4. Parties led their evidence. Complainant filed his rejoinder and both parties filed their written synopsis of arguments. I have heard the learned counsel for both parties and perused the material on record carefully.
5. Complainant's case is that there has been deficiency in service by the opposite party in not handing over possession of the flat booked. He submits that the flat was to be constructed within 42 months from the date of the approval of the building plans which was done on 17.05.2012 and therefore this period should be considered to be on or before 17.11.2015. He argues that the 14th demand notice due at the time of the opposite party applying for the Occupancy Certificate (OC) was incorrectly made as the construction was not complete. The complainant submitted that the flat was financed though a housing loan in 2013 and 2014 from Axis and HDFC banks. Complainant no. 1 has since expired and his legal heirs have been brought on record.
6. Complainant contests the plea of the opposite party as per clause 13 to argue that the delay is attributable to the complainant not fulfilling its obligations in completing interior works and that the delay in the issue of the fire safety certificate, which was a pre-condition under the building plan, delayed the project. It is argued that there was no nexus between the completion of interiors by the complainant with the opposite party obtaining the OC and that it was not a condition in the agreement also. It is argued that the opposite party is using the pretext of the fire scheme approval dated 26.12.2013 to claim the completion date of the project as 25.12.2018 based on the judgment of the Hon'ble Supreme Court in Abhishek Khanna (supra). It is averred that the opposite party failed to hand over possession even in May 2017 and that even reckoned from this date, there is a delay of over 5 years. Complainant relies upon this Commission's order in Shamshul Hoda Khan Vs. M/s IREO Victory Valley Pvt. Ltd & Anr. 2019 SCC OnLine NCDRC 187, which was upheld by the Supreme Court, to argue that delay in construction due to fire safety approval/NOC did not apply where construction had commenced. The claim of the opposite party for an extended delay period under clause 14.3 on the grounds of orders of the National Green Tribunal (NGT) between 2015-18, non-payment of instalments by allottees, inclement weather conditions, Covid 19 outbreak and demonetization of currency is contested on the ground that all these events date post 2015 and, therefore, do not merit consideration.

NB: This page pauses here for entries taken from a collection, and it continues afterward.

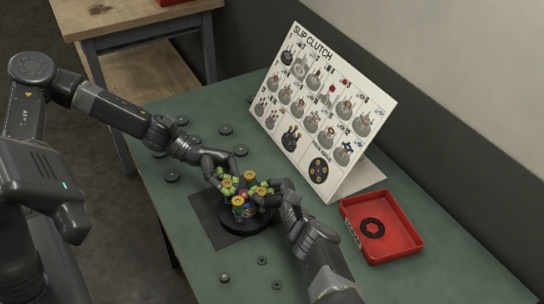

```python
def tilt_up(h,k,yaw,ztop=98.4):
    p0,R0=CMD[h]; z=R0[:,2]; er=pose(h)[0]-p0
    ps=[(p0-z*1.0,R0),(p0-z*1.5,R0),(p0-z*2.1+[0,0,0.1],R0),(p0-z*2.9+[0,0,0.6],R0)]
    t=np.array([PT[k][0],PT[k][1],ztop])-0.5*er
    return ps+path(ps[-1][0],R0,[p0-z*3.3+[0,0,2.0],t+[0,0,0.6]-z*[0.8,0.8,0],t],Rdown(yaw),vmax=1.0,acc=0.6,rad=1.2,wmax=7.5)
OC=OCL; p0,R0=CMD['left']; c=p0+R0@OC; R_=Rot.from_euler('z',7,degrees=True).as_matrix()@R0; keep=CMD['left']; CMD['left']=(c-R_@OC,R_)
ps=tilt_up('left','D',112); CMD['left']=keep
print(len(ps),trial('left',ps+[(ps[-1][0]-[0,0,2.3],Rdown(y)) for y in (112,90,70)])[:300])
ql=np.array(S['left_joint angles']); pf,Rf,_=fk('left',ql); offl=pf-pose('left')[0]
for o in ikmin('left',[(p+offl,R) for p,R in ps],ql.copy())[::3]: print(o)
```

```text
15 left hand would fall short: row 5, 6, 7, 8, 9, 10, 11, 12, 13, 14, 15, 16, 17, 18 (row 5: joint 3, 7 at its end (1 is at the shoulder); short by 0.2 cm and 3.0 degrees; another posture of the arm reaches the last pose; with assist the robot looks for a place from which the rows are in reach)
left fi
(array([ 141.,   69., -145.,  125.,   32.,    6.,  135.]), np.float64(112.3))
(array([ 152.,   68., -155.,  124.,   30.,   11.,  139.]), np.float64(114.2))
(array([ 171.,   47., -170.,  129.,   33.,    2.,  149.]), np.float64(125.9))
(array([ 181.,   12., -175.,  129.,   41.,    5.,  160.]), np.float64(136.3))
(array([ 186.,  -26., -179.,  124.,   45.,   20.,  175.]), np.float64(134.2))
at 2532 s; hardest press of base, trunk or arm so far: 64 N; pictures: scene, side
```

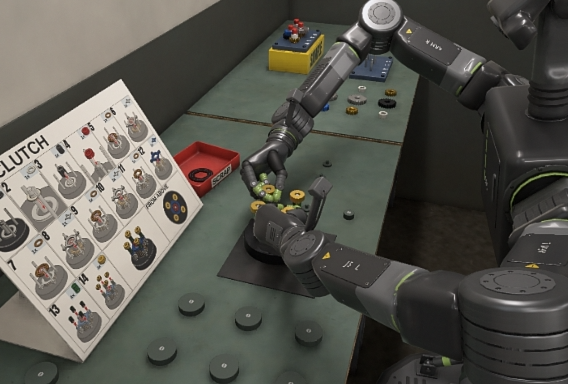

7. Complainant relies on the Hon'ble Supreme Court's order in Pioneer Urban Land & Infrastructure Ltd. Vs. Govindan Raghavan, (2019) 5 SCC 725 that onerous clauses in a buyers agreement which allottees have no option but to sign having made a substantial payment constitutes unfair trade practice; in Kolkata West International City (P) Ltd. Vs. Devasis Rudra, (2020) 18 SCC 613 and Fortune Infrastructure & Anr. Vs. Trevor D'Lima & Ors., (2018) 5 SCC 442 which held a person cannot be made to wait indefinitely for possession of a flat allotted to him and that he is entitled to seek refund with compensation and that the allottee could not be compelled to take possession after almost 2 years of the expiry of the grace period. Reliance is also placed on this Commission's order in Aashish Bansal & Anr. vs. Ireo Pvt. Ltd. & Ors. dated 04.05.2022 in CC No. 653 of 2019 and on Hitpreet Singh Chadha & 2 Ors. Vs. Ireo Private Ltd. & Anr. dated 17.05.2023 in CC No. 802 of 2020 which held that the complainants were entitled to interest by way of compensation.
8. The opposite party on the other hand has argued that the cause of action arose more than two years prior to the filing of the complaint. The complaint was filed in July 2020 after the expiry of two years and the complaint is time barred. The opposite party proposed to hand over possession of the apartment in question with 42 months from the date of approval of building plan or fulfilment of the pre-conditions imposed. It was agreed between the parties that a grace period of six months would be given to the opposite party for unforeseen delays with further extended delayed period of 12 months from the end of grace period. Therefore, period of delivery of possession was 60 months from the date of approval of building plan. The proposed timing for handing over of possession was to be computed from 26.12.2013 which was the date of the approval of the fire scheme and accordingly possession was to be handed over within 60 months, i.e., by 25.12.2018. The opposite party has further contended that complainants had to finish interiors within 9 months and the opposite party was entitled to cancel the allotment for delay beyond a period of 12 months. Opposite party contends that complainants failed to complete their contractual obligation of completing the interior design and fit outs and as the opposite party could not wait indefinitely, it accordingly applied for the grant of occupation certificate on 24.09.2018. However, the competent authority delayed the occupation certificate in view of non-completion of works by the complainant.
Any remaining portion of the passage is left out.